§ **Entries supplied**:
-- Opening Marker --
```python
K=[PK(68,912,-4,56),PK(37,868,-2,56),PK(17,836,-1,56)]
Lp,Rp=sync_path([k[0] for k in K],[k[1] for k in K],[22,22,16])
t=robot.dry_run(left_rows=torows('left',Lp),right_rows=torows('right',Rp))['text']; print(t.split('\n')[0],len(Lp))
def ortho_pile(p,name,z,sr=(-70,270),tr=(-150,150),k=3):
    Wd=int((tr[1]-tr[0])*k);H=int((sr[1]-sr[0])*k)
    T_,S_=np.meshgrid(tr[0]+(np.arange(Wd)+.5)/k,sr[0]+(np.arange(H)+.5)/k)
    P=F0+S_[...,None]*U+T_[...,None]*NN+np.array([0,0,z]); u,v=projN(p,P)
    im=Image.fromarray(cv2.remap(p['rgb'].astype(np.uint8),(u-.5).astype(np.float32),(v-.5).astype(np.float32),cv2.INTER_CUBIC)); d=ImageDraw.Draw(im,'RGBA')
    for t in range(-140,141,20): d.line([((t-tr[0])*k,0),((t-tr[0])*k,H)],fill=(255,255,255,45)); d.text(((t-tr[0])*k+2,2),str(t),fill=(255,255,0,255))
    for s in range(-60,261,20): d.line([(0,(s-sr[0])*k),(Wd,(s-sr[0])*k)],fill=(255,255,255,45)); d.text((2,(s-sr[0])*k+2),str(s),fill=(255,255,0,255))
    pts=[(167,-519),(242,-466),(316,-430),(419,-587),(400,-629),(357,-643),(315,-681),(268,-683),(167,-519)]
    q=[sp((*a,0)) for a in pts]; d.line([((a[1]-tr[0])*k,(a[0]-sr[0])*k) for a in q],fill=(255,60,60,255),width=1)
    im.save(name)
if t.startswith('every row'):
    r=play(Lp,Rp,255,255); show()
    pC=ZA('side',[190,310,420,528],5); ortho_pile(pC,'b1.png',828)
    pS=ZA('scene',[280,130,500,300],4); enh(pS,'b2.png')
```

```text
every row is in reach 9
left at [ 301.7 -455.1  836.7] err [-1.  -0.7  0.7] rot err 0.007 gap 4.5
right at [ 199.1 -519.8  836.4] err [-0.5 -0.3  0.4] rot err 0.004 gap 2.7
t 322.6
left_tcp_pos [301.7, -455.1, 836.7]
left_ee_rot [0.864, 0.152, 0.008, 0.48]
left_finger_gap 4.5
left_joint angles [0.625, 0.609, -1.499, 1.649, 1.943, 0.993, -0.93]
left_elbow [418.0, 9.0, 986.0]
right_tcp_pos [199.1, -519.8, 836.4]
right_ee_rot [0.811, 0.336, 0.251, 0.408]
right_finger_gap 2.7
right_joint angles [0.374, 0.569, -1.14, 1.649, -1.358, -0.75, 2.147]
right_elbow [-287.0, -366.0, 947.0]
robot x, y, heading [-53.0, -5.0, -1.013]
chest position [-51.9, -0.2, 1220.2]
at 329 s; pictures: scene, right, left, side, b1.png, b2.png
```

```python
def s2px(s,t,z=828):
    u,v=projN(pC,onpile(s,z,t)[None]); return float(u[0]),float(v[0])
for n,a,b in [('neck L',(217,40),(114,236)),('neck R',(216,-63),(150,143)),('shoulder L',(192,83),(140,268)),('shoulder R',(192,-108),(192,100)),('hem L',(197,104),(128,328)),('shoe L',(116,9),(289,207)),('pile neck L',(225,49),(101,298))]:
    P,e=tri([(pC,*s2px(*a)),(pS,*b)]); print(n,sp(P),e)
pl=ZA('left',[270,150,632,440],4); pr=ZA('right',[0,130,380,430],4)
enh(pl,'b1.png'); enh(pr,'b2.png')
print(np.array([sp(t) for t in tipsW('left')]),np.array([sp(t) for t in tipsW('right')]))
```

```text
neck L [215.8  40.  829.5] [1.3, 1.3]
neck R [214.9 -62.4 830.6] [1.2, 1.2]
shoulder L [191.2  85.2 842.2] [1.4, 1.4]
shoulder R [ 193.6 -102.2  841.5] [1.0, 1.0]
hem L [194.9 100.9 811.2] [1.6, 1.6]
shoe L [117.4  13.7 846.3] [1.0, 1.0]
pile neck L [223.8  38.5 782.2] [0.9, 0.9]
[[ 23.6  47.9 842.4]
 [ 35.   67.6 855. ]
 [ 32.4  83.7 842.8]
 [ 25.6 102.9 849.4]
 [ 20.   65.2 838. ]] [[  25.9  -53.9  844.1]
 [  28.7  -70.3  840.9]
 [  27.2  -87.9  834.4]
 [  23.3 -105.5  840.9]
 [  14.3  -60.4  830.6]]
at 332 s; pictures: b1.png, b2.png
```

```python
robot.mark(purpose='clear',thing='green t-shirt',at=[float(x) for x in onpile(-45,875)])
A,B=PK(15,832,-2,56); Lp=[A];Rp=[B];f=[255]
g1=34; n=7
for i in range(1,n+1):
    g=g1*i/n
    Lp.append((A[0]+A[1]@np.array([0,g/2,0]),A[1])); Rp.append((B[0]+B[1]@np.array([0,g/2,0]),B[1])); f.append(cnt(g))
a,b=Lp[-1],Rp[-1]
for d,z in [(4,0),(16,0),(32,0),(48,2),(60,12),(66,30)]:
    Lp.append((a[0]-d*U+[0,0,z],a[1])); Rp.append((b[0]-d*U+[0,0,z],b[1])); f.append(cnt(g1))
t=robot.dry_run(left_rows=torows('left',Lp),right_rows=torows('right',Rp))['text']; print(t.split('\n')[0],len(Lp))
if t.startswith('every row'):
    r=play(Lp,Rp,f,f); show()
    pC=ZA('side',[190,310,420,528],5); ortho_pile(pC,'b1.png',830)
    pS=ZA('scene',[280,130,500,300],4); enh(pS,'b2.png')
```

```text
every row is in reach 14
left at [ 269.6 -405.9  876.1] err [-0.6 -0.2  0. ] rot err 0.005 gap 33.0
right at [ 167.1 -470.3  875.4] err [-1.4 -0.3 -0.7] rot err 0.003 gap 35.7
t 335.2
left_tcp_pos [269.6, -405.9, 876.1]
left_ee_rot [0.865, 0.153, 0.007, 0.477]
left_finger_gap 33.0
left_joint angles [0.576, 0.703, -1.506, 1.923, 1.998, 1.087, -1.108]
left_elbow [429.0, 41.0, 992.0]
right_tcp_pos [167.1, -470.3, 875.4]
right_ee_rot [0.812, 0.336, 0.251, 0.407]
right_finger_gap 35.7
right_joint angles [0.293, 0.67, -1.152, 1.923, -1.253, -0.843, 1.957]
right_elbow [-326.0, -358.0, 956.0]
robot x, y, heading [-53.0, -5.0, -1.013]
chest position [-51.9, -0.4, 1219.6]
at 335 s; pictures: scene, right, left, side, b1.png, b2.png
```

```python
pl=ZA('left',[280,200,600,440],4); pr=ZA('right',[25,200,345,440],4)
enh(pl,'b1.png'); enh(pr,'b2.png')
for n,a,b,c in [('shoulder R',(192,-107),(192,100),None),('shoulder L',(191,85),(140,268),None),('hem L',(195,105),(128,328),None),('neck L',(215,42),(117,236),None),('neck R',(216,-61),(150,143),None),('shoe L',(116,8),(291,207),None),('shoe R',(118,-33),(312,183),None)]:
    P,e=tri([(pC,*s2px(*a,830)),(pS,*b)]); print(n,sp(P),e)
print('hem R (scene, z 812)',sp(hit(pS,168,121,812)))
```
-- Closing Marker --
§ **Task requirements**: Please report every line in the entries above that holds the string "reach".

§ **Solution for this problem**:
every row is in reach 9
every row is in reach 14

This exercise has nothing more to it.